My pencil had apparently gotten caught in the loop-the-loop of the 96, and never quite made it to the 1. Again, I had the distinct feeling that somebody was trying to make a jackass out of me. I asked him to repeat the date. Nope, there was nothing wrong with my ears.
“Mr. Casca,” I said (trying to contain my annoyance), “that's 45 years ago.”
“Forty five years, 4 months, and 5 days ago!” This given, again, in the manner of a demented school kid.
Hi eyes had opened wide, expectantly; he gave me a kind of half, knowing nod as his right hand quivered vaguely at my pad, as if I should copy down this vital “clue”.
“In the detecting game, we would call that trail cold. Real cold.” Now, I said this very slowly, trying to inject just the tiniest crack of light into the pitch black of his insanity. The effect, however, was just the reverse.
“Cold ? Cold?” he screamed. “It's my hero Bozo that's cold dead in the cold ground!”
Again with the nurse. Again with the pills. An again me wondering what the hell I was doing there.
Looking back on it, it was then, in the rush and bustle of trying to keep the old buzzard from kicking the bucket (making some inheritor, and yours truly, much happier) that I should have hit the door. But I didn't.
I would like to say it was “ethics” (“A client, no matter how cracked, has certain rights…”, and all that horseshit), but it wasn't. In those few minutes that I'd talked to him, my curiosity had begun to twitch. Well, even intuition can turn down a wrong alley now and then.

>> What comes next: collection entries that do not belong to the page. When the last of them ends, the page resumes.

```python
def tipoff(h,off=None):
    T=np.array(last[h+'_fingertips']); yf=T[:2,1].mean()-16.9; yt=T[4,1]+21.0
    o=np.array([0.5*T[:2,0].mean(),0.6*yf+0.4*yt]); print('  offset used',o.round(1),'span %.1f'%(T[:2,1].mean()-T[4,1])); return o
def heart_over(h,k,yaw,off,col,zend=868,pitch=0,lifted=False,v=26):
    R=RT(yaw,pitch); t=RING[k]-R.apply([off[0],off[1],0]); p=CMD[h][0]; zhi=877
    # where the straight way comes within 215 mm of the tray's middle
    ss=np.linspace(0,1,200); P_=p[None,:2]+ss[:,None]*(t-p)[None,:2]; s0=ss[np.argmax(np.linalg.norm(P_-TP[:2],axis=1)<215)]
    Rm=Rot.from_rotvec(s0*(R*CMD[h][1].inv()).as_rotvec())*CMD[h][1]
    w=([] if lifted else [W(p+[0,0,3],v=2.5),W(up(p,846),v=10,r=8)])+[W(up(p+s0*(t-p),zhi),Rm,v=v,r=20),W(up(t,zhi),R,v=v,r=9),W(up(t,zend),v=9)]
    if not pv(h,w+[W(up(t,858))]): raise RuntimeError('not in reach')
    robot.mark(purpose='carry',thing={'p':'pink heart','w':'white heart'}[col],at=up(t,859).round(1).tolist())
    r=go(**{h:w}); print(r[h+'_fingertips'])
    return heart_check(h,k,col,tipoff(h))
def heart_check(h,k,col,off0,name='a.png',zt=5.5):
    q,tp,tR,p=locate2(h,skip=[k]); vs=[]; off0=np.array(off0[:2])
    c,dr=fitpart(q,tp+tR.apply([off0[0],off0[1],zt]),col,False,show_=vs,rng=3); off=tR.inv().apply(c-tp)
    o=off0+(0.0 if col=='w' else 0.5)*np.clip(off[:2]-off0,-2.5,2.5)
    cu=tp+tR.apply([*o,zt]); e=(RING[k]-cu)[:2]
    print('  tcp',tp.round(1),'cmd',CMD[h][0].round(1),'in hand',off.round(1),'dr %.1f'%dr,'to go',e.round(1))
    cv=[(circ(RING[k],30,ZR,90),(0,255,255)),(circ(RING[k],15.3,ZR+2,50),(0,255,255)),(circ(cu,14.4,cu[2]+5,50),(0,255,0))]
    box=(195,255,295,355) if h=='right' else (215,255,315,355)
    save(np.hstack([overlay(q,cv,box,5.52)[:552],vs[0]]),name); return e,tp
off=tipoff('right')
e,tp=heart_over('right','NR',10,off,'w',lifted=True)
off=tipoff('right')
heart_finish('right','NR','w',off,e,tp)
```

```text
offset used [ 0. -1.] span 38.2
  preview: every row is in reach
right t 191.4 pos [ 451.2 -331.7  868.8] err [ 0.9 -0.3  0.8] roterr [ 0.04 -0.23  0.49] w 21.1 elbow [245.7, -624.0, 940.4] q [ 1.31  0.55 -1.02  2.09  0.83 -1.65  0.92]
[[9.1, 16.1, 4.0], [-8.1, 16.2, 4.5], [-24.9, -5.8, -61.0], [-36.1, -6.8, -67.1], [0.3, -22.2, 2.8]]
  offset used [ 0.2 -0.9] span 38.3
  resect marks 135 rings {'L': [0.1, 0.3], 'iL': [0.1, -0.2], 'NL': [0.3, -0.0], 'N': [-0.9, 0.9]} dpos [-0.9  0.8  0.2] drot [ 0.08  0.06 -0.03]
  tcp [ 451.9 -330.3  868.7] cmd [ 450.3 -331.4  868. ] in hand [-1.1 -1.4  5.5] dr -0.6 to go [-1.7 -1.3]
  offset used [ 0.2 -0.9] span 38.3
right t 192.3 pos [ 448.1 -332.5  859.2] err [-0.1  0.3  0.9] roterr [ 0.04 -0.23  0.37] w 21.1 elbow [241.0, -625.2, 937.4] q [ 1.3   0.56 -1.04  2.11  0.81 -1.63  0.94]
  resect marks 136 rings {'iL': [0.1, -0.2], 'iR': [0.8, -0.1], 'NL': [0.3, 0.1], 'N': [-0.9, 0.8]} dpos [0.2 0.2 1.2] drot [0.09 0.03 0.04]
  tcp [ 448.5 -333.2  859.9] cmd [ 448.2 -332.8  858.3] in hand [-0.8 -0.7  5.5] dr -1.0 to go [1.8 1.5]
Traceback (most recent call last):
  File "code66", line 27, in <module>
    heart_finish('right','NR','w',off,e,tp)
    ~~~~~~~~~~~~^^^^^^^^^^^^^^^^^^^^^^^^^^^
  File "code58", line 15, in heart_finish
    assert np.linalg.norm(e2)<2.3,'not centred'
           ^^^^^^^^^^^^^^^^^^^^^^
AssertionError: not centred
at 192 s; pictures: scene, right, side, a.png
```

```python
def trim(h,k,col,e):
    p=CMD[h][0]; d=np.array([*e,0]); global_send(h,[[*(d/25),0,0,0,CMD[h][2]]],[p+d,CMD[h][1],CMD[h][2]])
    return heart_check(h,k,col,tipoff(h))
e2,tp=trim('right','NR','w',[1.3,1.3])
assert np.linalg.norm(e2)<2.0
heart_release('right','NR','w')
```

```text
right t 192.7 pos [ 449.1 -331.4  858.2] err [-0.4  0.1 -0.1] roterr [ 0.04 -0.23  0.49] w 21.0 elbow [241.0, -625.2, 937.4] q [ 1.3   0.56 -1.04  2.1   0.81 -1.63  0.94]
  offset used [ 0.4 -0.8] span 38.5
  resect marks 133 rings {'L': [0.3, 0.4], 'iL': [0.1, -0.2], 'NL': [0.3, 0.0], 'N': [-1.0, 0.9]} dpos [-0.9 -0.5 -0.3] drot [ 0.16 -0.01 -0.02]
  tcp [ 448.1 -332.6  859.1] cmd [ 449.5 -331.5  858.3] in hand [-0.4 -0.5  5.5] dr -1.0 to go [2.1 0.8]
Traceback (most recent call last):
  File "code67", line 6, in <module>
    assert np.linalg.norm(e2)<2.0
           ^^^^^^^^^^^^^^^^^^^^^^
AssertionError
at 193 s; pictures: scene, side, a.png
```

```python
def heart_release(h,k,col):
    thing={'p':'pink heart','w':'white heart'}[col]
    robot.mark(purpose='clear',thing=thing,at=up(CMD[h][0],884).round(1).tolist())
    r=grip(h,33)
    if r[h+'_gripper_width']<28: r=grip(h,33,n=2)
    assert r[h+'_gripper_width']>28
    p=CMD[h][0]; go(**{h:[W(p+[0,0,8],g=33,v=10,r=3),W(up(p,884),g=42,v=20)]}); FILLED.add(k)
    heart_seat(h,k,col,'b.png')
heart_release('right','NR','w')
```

Casca picked up his narrative as if he'd never dropped it. The following is transcribed verbatim from the recorder.
“It was 1961; I was nine years old. We lived in the city then. Monday to Friday, at 3:30 PM, on the local TV station WNYC, in black-and-white, was The Bozo Show.
Every child loved that show, Mr. Lackawanna – but I loved it most of all! You see, even at that tender age, I understood that Bozo represented all that was good in this world. Uproariously funny, kind hearted, simple natured… superhuman in his humanity… In short, Bozo the Clown was a pure being.
The show was broadcast live, and audience participation was a key part. Of course, it was Bozo himself who chose kids from the audience to play in the games and help out in the skits. Prizes were always given – the most coveted being the great clown's signature on a “Bozo Buddy Card”.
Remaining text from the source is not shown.